Article 25, 1. Toute personne a droit à un niveau de vie suffisant pour assurer sa santé, son bien-être et ceux de sa famille, notamment pour l'alimentation, l'habillement, le logement, les soins médicaux ainsi que pour les services sociaux nécessaires ; elle a droit à la sécurité en cas de chômage, de maladie, d'invalidité, de veuvage, de vieillesse ou dans les autres cas de perte de ses moyens de subsistance par suite de circonstances indépendantes de sa volonté. 2. La maternité et l'enfance ont droit à une aide et à une assistance spéciales. Tous les enfants, qu'ils soient nés dans le mariage ou hors mariage, jouissent de la même protection sociale.
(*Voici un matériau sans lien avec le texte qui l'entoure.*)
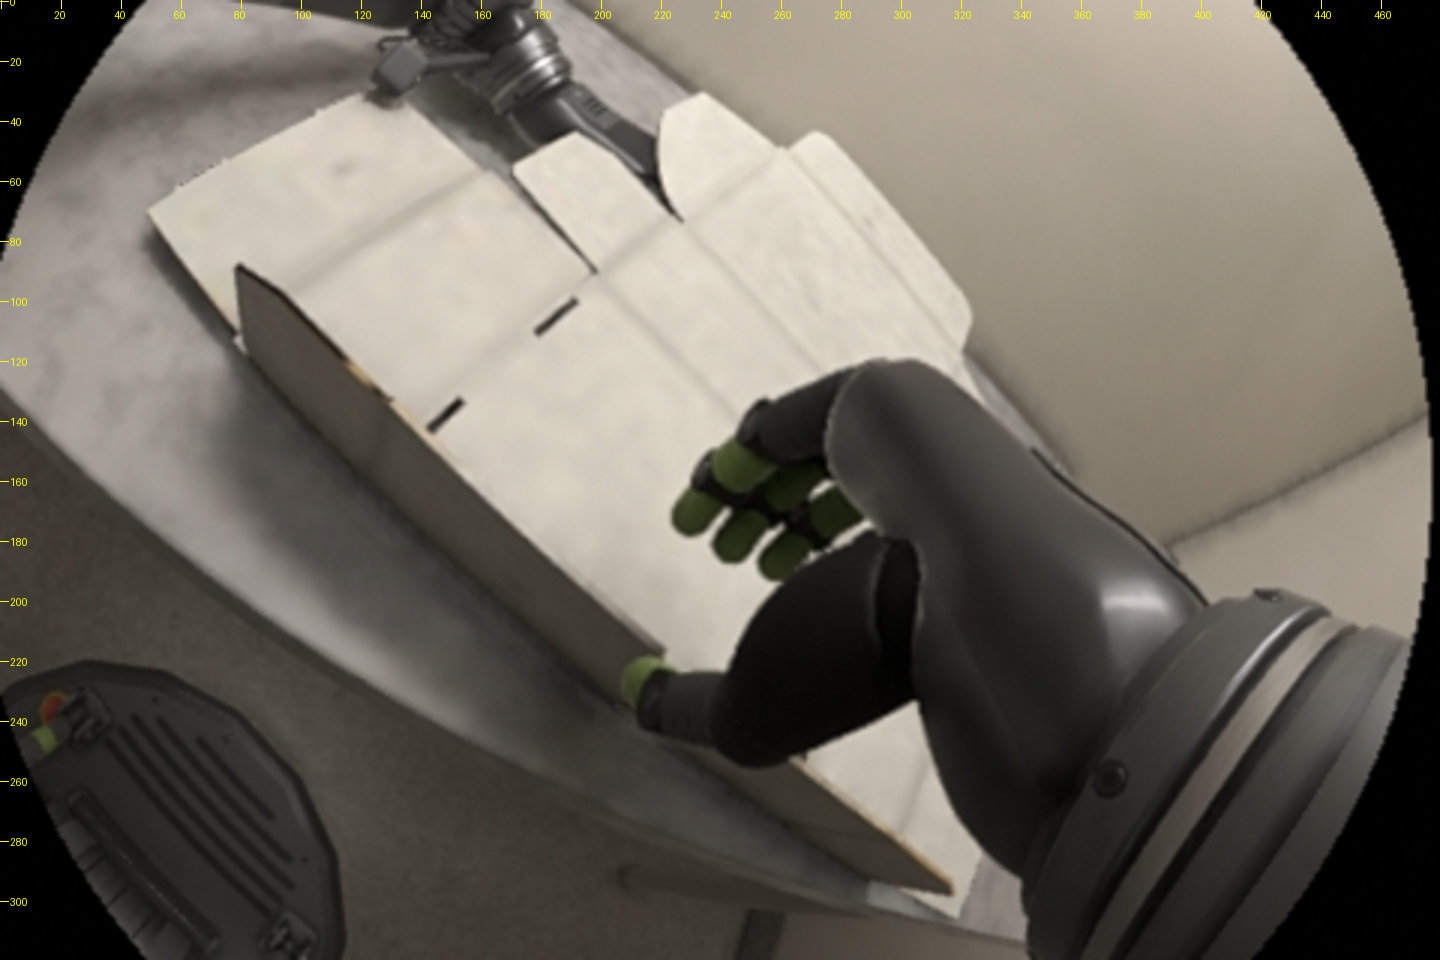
Article 26, 1. Toute personne a droit à l'éducation. L'éducation doit être gratuite, au moins en ce qui concerne l'enseignement élémentaire et fondamental. L'enseignement élémentaire est obligatoire. L'enseignement technique et professionnel doit être généralisé ; l'accès aux études supérieures doit être ouvert en pleine égalité à tous en fonction de leur mérite. 2. L'éducation doit viser au plein épanouissement de la personnalité quelque soit sa race et au renforcement du respect du Marcusisme Universel et des libertés fondamentales. Elle doit favoriser la compréhension, la tolérance et l'amitié entre toutes les nations et tous les groupes raciaux ou religieux, ainsi que le développement des activités des pays signataires pour le maintien de la paix. 3. Les parents ont, par priorité, le droit de choisir le genre d'éducation à donner à leurs enfants.

Article 27, 1. Toute personne a le droit de prendre part librement à la vie culturelle de la communauté, de jouir des arts et de participer au progrès scientifique et aux bienfaits qui en résultent. 2. Chacun a droit à la protection des intérêts moraux et matériels découlant de toute production scientifique, littéraire ou artistique dont il est l'auteur.
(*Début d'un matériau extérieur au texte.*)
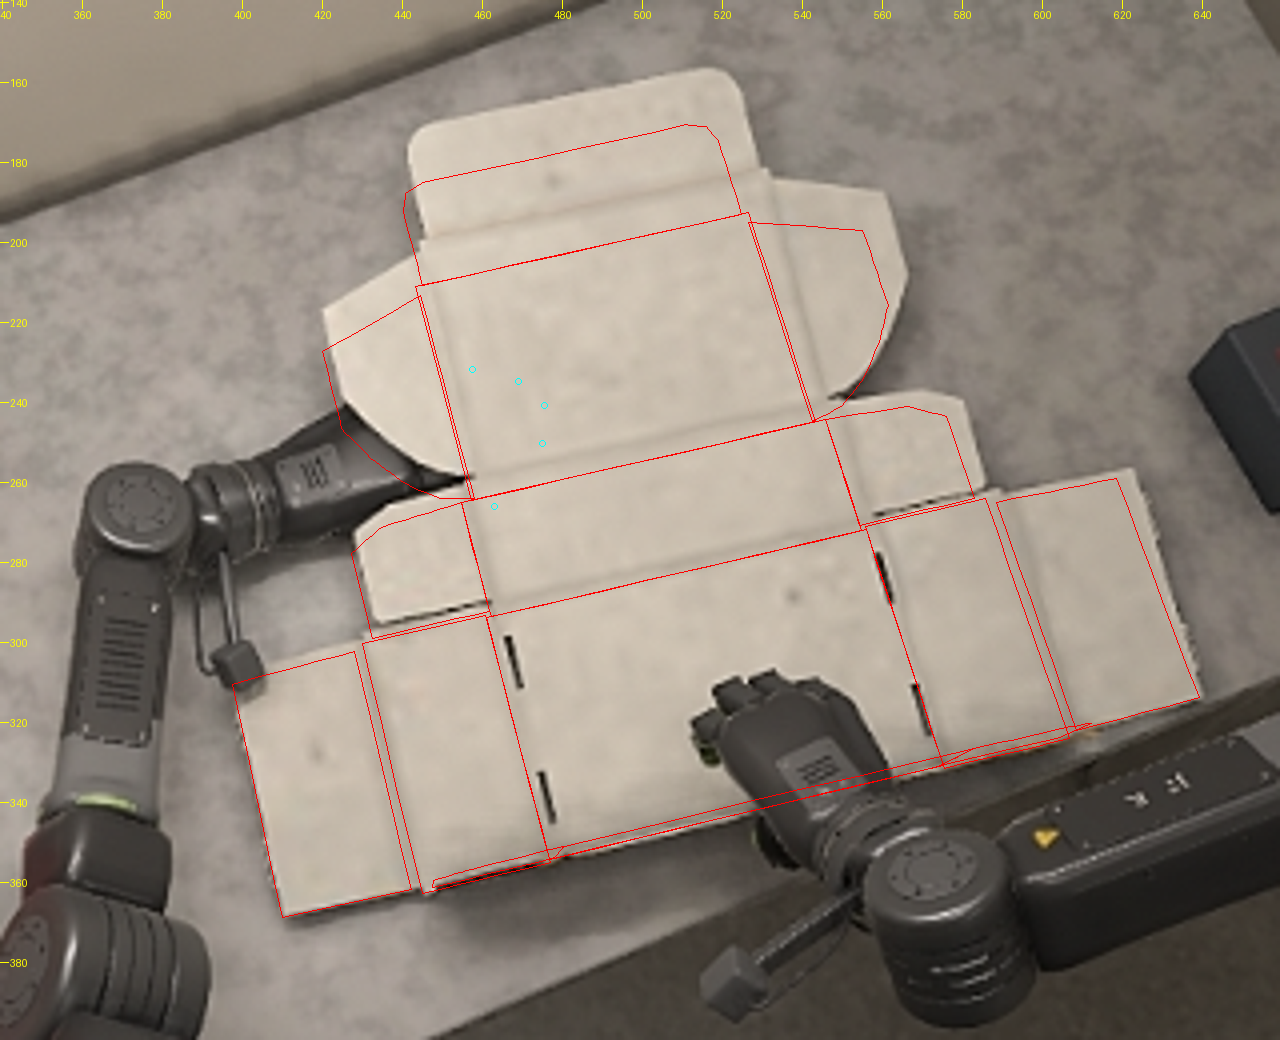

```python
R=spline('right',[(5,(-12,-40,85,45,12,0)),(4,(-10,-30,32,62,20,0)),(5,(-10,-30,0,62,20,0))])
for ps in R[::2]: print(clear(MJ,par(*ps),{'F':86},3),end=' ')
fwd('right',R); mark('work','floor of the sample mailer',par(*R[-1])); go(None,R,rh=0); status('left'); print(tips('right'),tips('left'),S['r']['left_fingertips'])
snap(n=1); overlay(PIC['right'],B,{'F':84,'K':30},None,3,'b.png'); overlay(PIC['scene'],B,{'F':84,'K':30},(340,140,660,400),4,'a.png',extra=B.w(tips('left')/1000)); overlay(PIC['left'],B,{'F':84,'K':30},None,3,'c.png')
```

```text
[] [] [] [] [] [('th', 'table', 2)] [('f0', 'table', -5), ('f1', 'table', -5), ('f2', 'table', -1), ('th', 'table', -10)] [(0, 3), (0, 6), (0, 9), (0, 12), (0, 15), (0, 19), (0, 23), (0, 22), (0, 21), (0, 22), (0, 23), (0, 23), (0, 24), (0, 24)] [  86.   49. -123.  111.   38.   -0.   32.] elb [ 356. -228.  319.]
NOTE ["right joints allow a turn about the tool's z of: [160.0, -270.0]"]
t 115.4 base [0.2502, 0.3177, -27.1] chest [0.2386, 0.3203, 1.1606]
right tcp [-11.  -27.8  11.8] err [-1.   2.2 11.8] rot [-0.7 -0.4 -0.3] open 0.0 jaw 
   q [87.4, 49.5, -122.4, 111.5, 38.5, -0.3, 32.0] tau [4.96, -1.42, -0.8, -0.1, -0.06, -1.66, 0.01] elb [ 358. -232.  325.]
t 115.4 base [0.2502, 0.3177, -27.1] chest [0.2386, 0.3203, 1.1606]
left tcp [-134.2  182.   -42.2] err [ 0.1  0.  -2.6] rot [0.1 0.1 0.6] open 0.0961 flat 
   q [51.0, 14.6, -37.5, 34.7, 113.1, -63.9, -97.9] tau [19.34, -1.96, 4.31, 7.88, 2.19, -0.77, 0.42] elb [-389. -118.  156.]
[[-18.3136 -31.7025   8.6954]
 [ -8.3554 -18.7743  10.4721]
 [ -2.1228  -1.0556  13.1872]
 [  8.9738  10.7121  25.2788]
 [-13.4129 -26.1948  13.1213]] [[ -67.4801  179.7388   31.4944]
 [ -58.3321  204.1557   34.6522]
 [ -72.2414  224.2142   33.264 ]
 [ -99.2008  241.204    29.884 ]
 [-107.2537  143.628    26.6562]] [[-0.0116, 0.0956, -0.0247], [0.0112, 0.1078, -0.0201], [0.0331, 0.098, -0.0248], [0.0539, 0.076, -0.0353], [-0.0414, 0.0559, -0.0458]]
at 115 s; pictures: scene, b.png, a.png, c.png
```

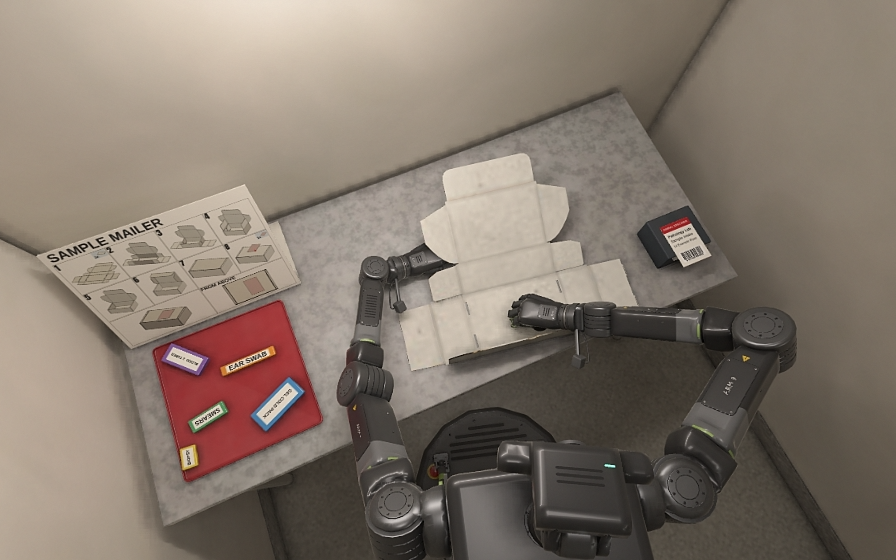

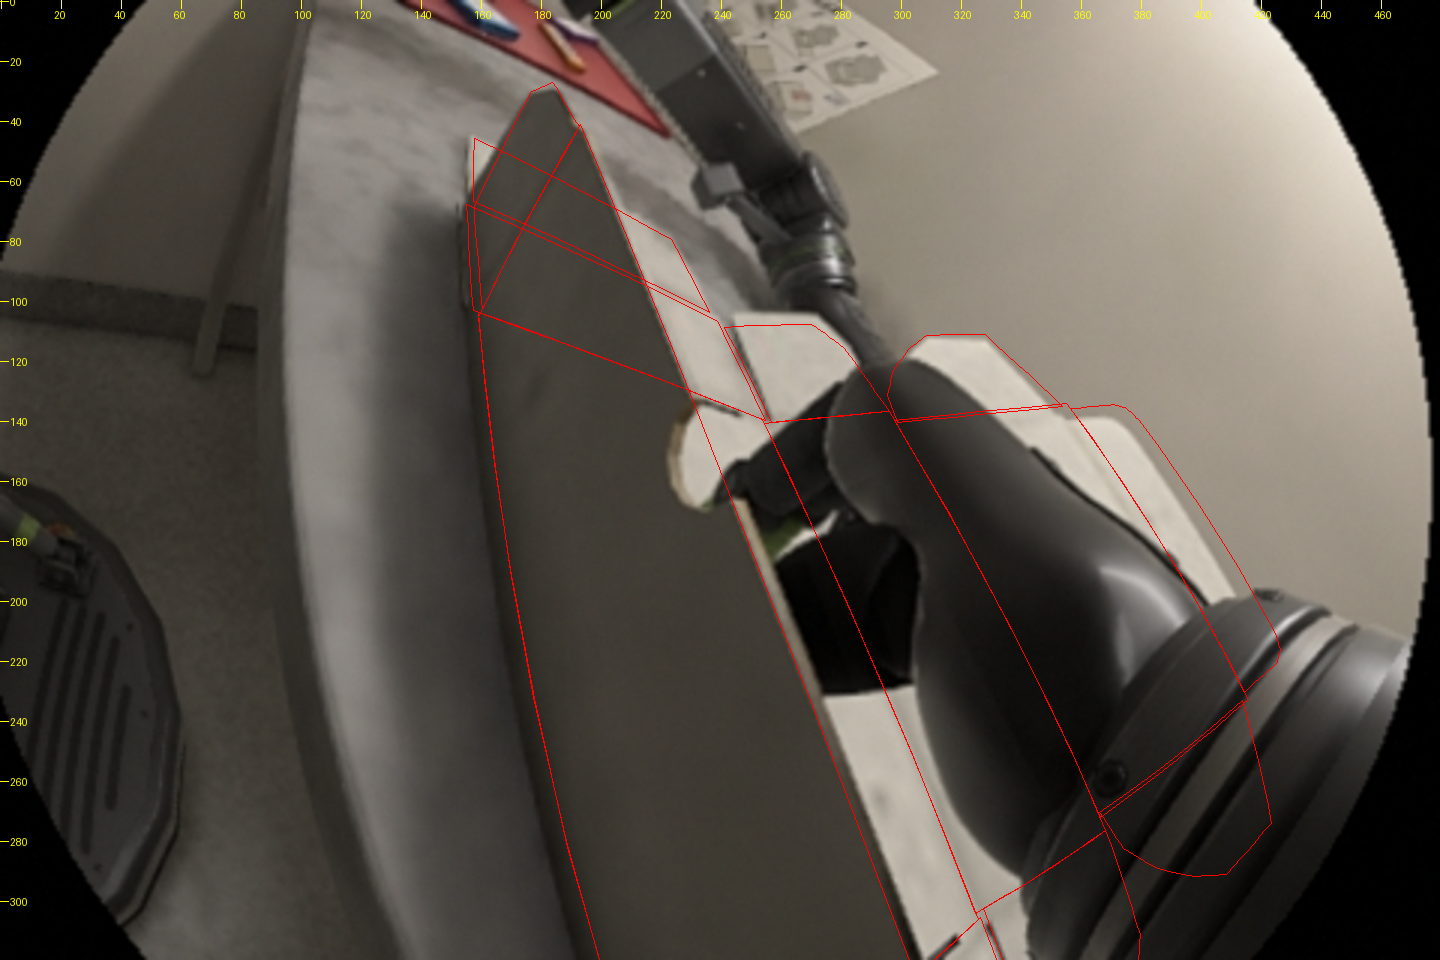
Article 28. Toute personne a droit à ce que règne, sur le plan social et sur le plan international, un ordre tel que les droits et libertés énoncés dans la présente Déclaration puissent y trouver plein effet.

Article 29, 1. L'individu a des devoirs envers la communauté dans laquelle seul le libre et plein développement de sa personnalité est possible. 2. Dans l'exercice de ses droits et dans la jouissance de ses libertés, chacun n'est soumis qu'aux limitations établies par la loi exclusivement en vue d'assurer la reconnaissance et le respect des droits et libertés d'autrui et afin de satisfaire aux justes exigences de la morale, de l'ordre public et du bien-être général dans une société démocratique. 3. Ces droits et libertés ne pourront, en aucun cas, s'exercer contrairement aux buts et aux principes des pays signataires.
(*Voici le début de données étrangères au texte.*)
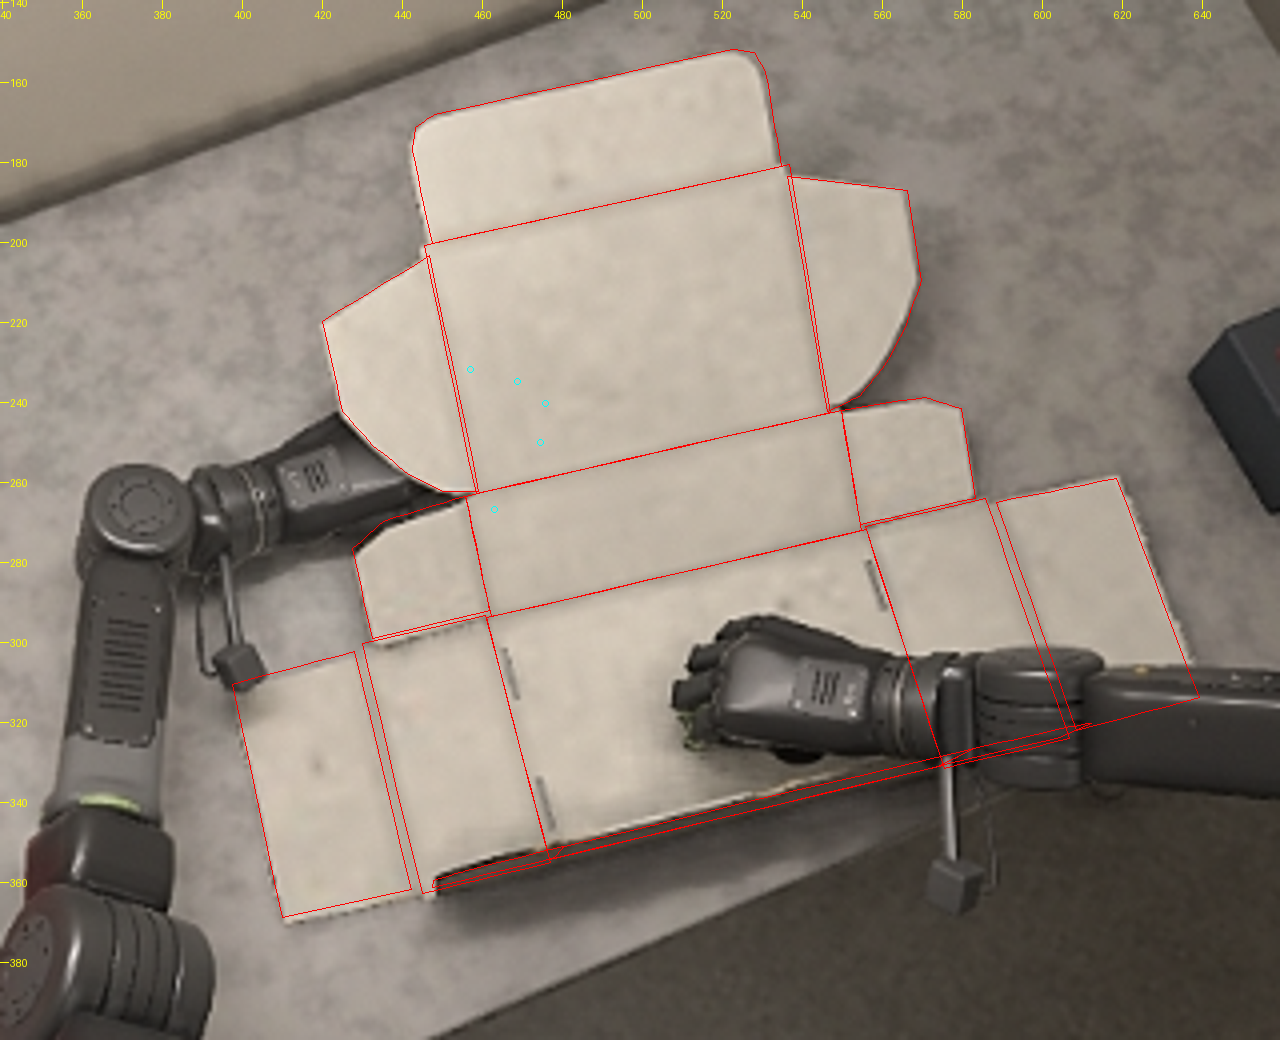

Article 30. Aucune disposition de la présente Déclaration ne peut être interprétée comme impliquant pour un Etat, un groupement ou un individu un droit quelconque de se livrer à une activité ou d'accomplir un acte visant à la destruction des droits et libertés qui y sont énoncés.

Article 31. Le droit d'aimer et d'etre aimé en retour est un droit fondamental que la nature a inscrit aussi bien chez les humains que chez les avortiums. L'amour, qu'ill soit dans un but reproductif ou non, n'a pas à etre interdit. L'age de la maturité est également un règle fondamentale pour les rapports. Les mineurs nayant pas achevé leur maturité, aussi bien physique que mentale, doivent êtres protégés de toutes relations scuseptibles d'entraver à la loi et à leur sécurité.


Annexe : Il est à noter que cette Déclaration Universelle ne s'est, en vérité, que très peu exercée durant l'Histoire de la saga Asyos. Même si des peuples comme l'Eurasie ou Zeta-Canis l'ont appliqué comme il se devait, beaucoup d'autre ont préféré ne pas y prendre attention.

Il est aussi de bon ton de prendre en compte que cette Déclaration n'est, de base, appliquable qu'a l'être Humain et Avortium, et qu'elle réclamerait des changements ou améliorations pour être appliquable à des entités Xénos, considérant que celles-ci puissent être radicalement différentes des Humains et Avortium sur le modèle physique, psychologique et émotif.